Almalieque wrote:
We define what's "legal". That's how prostitute stings and philia stings work. We determine what actions are sufficient before being placed under arrest. Being placed in jail is the ultimate form of infringing on someone's rights, so the argument that we can't take away someone rights who appears to be threat is false. Also, "Without due process" means you get due process. It doesn't mean that you'll get it on your own terms. I'm almost positive that the arrests come before your time in court.

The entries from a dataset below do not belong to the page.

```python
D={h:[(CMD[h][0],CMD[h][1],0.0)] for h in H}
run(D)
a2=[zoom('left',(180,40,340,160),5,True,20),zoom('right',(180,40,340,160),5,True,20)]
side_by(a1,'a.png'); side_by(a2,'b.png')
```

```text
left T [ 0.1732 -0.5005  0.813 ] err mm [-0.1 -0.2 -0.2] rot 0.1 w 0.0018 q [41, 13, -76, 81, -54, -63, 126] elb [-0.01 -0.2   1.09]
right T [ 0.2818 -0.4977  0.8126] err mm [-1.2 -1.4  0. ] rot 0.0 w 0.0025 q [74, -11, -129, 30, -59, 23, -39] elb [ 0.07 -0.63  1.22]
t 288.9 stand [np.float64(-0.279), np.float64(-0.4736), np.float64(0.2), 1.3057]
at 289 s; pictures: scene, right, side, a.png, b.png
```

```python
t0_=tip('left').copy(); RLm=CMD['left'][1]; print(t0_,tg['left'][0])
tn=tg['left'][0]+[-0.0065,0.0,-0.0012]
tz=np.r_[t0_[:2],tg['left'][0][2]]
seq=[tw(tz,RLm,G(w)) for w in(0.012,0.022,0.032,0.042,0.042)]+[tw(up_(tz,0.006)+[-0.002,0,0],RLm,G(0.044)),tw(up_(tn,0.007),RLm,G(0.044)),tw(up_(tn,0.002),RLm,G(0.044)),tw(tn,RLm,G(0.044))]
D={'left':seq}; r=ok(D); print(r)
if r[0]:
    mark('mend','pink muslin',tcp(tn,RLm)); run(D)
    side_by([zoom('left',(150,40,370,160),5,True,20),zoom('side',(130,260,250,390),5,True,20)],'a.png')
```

An arrest is temporary, coupled with a right to a "fair and speedy trial" for the specific purpose of limiting the time in which your freedom of movement is restricted. Removing someone's right to own a firearm is a permanent action. In order to be effective at "keeping guns out of the hands of suspected terrorists", you can't just remove that right for a little bit. You'd have to take it away for every day that person might want to buy a firearm. And that brings us to the question I'm asking:
What criteria do you think should be used here? Let's assume you want to expand the list of things that can make it illegal for someone to buy or possess a firearm. What are you proposing that expansion should be? Cause I'm just not seeing any way to do this that doesn't have significant problems in terms of 2nd amendment rights. This guy was under investigation (twice) but said investigations were dropped. So even if you proposed a temporary restriction (say while someone is under active investigation, which would require some kind of similar "fair and speedy" requirement as mentioned above), it would not have helped in this case.
As to others who suggest banning a class of weapons, that isn't going to work. It's really easy to say "let's ban all AR-15s and similar weapons", but what exactly is "similar"? We tried that before, and it had zero impact on gun violence. As mentioned earlier, only a very small percentage of firearm deaths are caused by those types of weapons anyway. And the math isn't such that we could reduce firearm deaths by 4% by banning those weapons. The perpetrators would just use different weapons. A pair of handguns would have been just as effective in this shooting as the weapon used. Possibly even moreso. As Lolgaxe has correctly pointed out, AR-15 type weapons aren't very good in close shooting situations, and don't have as much staying power as other weapons that could be used. Ironically, many of you are more or less arguing for banning of a less effective set of weapons, not out of a rational reason to ban them, but a kind of knee jerk ignorant fear of how the weapons look. Similarly, many yahoo shooter types gravitate to the same sort of weapon for the same reason (it looks scary, so it makes them seem more powerful when using it, even though they aren't). The Aurora Theater shooting is a great example of this. If the idiot had not gone for the scary looking 100 round drum, which promptly jammed, he might have killed many times more people than the 12 he did.
So maybe we should be encouraging nutters to use those kinds of weapons, while arming the rest of us with much more effective concealed handguns. Might be a much more effective method than trying to ban weapons, or restrict ownership.